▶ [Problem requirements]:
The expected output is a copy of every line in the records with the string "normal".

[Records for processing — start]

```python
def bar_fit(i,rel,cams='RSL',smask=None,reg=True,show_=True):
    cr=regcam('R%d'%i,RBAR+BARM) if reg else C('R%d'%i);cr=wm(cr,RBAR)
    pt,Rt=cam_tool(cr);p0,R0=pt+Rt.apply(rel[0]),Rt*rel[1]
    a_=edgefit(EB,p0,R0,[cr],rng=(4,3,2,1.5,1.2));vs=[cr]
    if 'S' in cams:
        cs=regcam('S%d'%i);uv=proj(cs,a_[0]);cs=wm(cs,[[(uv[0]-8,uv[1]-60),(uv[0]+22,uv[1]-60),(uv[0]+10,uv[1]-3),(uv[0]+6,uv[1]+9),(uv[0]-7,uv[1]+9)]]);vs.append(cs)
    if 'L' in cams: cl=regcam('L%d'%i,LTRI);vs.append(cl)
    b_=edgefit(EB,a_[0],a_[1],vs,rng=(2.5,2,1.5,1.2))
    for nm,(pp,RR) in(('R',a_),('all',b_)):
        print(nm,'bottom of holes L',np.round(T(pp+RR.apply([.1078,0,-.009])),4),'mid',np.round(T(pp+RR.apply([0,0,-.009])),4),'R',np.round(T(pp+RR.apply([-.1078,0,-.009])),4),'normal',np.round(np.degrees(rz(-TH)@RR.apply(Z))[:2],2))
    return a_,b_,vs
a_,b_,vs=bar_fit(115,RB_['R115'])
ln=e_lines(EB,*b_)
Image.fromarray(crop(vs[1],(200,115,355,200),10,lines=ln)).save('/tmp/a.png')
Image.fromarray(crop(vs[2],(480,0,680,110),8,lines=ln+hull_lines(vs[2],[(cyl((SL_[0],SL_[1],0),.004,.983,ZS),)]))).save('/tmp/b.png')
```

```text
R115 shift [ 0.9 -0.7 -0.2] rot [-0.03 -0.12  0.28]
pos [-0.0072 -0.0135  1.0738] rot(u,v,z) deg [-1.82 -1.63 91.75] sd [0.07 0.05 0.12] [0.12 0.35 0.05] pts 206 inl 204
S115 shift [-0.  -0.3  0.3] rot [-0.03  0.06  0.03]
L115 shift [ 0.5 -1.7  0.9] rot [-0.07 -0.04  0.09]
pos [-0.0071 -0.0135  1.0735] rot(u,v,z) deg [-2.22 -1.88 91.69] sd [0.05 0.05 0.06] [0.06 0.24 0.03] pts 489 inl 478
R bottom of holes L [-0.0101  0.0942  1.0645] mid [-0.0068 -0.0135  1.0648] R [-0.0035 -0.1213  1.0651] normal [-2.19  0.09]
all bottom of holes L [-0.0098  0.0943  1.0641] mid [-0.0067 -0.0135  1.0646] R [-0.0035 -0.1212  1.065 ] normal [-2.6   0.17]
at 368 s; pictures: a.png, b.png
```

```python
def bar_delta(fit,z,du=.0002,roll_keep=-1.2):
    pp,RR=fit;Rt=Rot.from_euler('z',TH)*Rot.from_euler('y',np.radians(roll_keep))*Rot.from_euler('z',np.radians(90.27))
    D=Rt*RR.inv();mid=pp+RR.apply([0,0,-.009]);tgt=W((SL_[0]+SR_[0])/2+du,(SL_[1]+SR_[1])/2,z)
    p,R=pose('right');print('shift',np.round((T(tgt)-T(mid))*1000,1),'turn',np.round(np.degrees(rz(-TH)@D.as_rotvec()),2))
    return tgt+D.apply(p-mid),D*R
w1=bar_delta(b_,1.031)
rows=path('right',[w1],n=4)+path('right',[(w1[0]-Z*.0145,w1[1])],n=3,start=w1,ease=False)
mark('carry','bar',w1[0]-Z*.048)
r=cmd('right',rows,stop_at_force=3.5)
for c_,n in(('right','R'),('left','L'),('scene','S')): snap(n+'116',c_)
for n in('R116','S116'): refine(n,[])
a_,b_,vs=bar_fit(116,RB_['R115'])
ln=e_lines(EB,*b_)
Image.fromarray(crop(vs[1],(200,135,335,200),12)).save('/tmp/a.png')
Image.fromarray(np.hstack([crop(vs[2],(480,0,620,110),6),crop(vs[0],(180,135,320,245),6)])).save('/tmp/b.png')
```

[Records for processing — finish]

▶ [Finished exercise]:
        print(nm,'bottom of holes L',np.round(T(pp+RR.apply([.1078,0,-.009])),4),'mid',np.round(T(pp+RR.apply([0,0,-.009])),4),'R',np.round(T(pp+RR.apply([-.1078,0,-.009])),4),'normal',np.round(np.degrees(rz(-TH)@RR.apply(Z))[:2],2))
R bottom of holes L [-0.0101  0.0942  1.0645] mid [-0.0068 -0.0135  1.0648] R [-0.0035 -0.1213  1.0651] normal [-2.19  0.09]
all bottom of holes L [-0.0098  0.0943  1.0641] mid [-0.0067 -0.0135  1.0646] R [-0.0035 -0.1212  1.065 ] normal [-2.6   0.17]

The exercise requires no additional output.